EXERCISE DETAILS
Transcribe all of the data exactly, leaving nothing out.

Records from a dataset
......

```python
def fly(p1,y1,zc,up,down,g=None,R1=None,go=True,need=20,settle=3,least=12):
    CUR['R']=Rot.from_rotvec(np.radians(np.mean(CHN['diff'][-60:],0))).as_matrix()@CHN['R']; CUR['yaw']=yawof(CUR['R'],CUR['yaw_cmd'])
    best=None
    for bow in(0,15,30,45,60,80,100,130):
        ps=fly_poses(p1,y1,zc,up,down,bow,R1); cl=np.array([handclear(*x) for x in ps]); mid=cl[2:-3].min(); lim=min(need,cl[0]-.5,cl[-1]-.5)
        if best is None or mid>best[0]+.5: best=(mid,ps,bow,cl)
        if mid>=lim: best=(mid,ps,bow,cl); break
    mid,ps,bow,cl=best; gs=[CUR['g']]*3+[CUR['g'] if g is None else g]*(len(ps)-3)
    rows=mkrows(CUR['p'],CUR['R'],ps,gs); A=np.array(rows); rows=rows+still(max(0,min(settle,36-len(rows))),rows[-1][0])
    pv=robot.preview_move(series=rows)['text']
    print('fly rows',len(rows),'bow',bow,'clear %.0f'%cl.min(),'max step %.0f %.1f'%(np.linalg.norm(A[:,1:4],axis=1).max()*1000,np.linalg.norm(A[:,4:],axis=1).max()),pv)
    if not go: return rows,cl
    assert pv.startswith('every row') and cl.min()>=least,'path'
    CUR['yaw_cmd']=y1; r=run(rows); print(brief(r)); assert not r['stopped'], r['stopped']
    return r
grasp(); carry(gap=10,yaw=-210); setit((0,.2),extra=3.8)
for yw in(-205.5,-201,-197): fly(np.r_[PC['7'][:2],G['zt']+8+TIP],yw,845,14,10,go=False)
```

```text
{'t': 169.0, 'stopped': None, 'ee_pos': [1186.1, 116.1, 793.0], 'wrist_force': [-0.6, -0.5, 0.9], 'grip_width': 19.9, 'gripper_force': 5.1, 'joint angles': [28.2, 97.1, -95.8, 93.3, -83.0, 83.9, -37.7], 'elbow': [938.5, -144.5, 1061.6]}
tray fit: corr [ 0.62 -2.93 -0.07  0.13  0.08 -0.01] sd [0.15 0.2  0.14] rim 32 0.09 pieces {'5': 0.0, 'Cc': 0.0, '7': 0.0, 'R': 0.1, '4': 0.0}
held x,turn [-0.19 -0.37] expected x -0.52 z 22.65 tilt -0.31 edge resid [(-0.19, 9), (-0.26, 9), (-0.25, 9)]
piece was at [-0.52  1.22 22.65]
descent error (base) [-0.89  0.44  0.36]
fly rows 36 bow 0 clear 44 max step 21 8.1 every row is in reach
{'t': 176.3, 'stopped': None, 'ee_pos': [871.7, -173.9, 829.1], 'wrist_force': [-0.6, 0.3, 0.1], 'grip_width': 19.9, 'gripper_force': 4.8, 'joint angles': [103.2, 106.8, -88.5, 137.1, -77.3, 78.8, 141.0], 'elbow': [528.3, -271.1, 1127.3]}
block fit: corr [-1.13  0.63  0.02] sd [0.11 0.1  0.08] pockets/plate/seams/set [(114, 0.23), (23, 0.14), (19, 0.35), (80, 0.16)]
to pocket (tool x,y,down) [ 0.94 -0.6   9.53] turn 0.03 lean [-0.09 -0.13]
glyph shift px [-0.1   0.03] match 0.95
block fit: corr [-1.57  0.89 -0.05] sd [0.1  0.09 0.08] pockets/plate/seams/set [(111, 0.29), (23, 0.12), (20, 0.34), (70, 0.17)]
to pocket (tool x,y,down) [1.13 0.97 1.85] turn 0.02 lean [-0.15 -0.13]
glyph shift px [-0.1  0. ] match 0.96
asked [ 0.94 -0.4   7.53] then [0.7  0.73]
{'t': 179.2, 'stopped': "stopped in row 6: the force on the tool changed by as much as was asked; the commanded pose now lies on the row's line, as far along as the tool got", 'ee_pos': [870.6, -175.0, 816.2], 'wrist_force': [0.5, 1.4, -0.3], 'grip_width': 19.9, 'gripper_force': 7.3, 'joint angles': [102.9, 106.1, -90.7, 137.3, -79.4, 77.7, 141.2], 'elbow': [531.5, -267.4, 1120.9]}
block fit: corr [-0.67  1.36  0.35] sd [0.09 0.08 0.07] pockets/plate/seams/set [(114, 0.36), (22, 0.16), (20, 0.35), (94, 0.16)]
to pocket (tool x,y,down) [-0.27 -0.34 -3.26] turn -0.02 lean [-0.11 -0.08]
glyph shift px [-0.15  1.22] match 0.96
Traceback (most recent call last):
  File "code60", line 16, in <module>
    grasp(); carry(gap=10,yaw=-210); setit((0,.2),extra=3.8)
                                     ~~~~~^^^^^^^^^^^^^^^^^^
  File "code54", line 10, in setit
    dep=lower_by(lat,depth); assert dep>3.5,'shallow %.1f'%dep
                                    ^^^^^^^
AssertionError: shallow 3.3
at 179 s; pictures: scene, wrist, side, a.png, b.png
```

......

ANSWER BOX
```python
def fly(p1,y1,zc,up,down,g=None,R1=None,go=True,need=20,settle=3,least=12):
    CUR['R']=Rot.from_rotvec(np.radians(np.mean(CHN['diff'][-60:],0))).as_matrix()@CHN['R']; CUR['yaw']=yawof(CUR['R'],CUR['yaw_cmd'])
    best=None
    for bow in(0,15,30,45,60,80,100,130):
        ps=fly_poses(p1,y1,zc,up,down,bow,R1); cl=np.array([handclear(*x) for x in ps]); mid=cl[2:-3].min(); lim=min(need,cl[0]-.5,cl[-1]-.5)
        if best is None or mid>best[0]+.5: best=(mid,ps,bow,cl)
        if mid>=lim: best=(mid,ps,bow,cl); break
    mid,ps,bow,cl=best; gs=[CUR['g']]*3+[CUR['g'] if g is None else g]*(len(ps)-3)
    rows=mkrows(CUR['p'],CUR['R'],ps,gs); A=np.array(rows); rows=rows+still(max(0,min(settle,36-len(rows))),rows[-1][0])
    pv=robot.preview_move(series=rows)['text']
    print('fly rows',len(rows),'bow',bow,'clear %.0f'%cl.min(),'max step %.0f %.1f'%(np.linalg.norm(A[:,1:4],axis=1).max()*1000,np.linalg.norm(A[:,4:],axis=1).max()),pv)
    if not go: return rows,cl
    assert pv.startswith('every row') and cl.min()>=least,'path'
    CUR['yaw_cmd']=y1; r=run(rows); print(brief(r)); assert not r['stopped'], r['stopped']
    return r
grasp(); carry(gap=10,yaw=-210); setit((0,.2),extra=3.8)
for yw in(-205.5,-201,-197): fly(np.r_[PC['7'][:2],G['zt']+8+TIP],yw,845,14,10,go=False)
```

```text
{'t': 169.0, 'stopped': None, 'ee_pos': [1186.1, 116.1, 793.0], 'wrist_force': [-0.6, -0.5, 0.9], 'grip_width': 19.9, 'gripper_force': 5.1, 'joint angles': [28.2, 97.1, -95.8, 93.3, -83.0, 83.9, -37.7], 'elbow': [938.5, -144.5, 1061.6]}
tray fit: corr [ 0.62 -2.93 -0.07  0.13  0.08 -0.01] sd [0.15 0.2  0.14] rim 32 0.09 pieces {'5': 0.0, 'Cc': 0.0, '7': 0.0, 'R': 0.1, '4': 0.0}
held x,turn [-0.19 -0.37] expected x -0.52 z 22.65 tilt -0.31 edge resid [(-0.19, 9), (-0.26, 9), (-0.25, 9)]
piece was at [-0.52  1.22 22.65]
descent error (base) [-0.89  0.44  0.36]
fly rows 36 bow 0 clear 44 max step 21 8.1 every row is in reach
{'t': 176.3, 'stopped': None, 'ee_pos': [871.7, -173.9, 829.1], 'wrist_force': [-0.6, 0.3, 0.1], 'grip_width': 19.9, 'gripper_force': 4.8, 'joint angles': [103.2, 106.8, -88.5, 137.1, -77.3, 78.8, 141.0], 'elbow': [528.3, -271.1, 1127.3]}
block fit: corr [-1.13  0.63  0.02] sd [0.11 0.1  0.08] pockets/plate/seams/set [(114, 0.23), (23, 0.14), (19, 0.35), (80, 0.16)]
to pocket (tool x,y,down) [ 0.94 -0.6   9.53] turn 0.03 lean [-0.09 -0.13]
glyph shift px [-0.1   0.03] match 0.95
block fit: corr [-1.57  0.89 -0.05] sd [0.1  0.09 0.08] pockets/plate/seams/set [(111, 0.29), (23, 0.12), (20, 0.34), (70, 0.17)]
to pocket (tool x,y,down) [1.13 0.97 1.85] turn 0.02 lean [-0.15 -0.13]
glyph shift px [-0.1  0. ] match 0.96
asked [ 0.94 -0.4   7.53] then [0.7  0.73]
{'t': 179.2, 'stopped': "stopped in row 6: the force on the tool changed by as much as was asked; the commanded pose now lies on the row's line, as far along as the tool got", 'ee_pos': [870.6, -175.0, 816.2], 'wrist_force': [0.5, 1.4, -0.3], 'grip_width': 19.9, 'gripper_force': 7.3, 'joint angles': [102.9, 106.1, -90.7, 137.3, -79.4, 77.7, 141.2], 'elbow': [531.5, -267.4, 1120.9]}
block fit: corr [-0.67  1.36  0.35] sd [0.09 0.08 0.07] pockets/plate/seams/set [(114, 0.36), (22, 0.16), (20, 0.35), (94, 0.16)]
to pocket (tool x,y,down) [-0.27 -0.34 -3.26] turn -0.02 lean [-0.11 -0.08]
glyph shift px [-0.15  1.22] match 0.96
Traceback (most recent call last):
  File "code60", line 16, in <module>
    grasp(); carry(gap=10,yaw=-210); setit((0,.2),extra=3.8)
                                     ~~~~~^^^^^^^^^^^^^^^^^^
  File "code54", line 10, in setit
    dep=lower_by(lat,depth); assert dep>3.5,'shallow %.1f'%dep
                                    ^^^^^^^
AssertionError: shallow 3.3
at 179 s; pictures: scene, wrist, side, a.png, b.png
```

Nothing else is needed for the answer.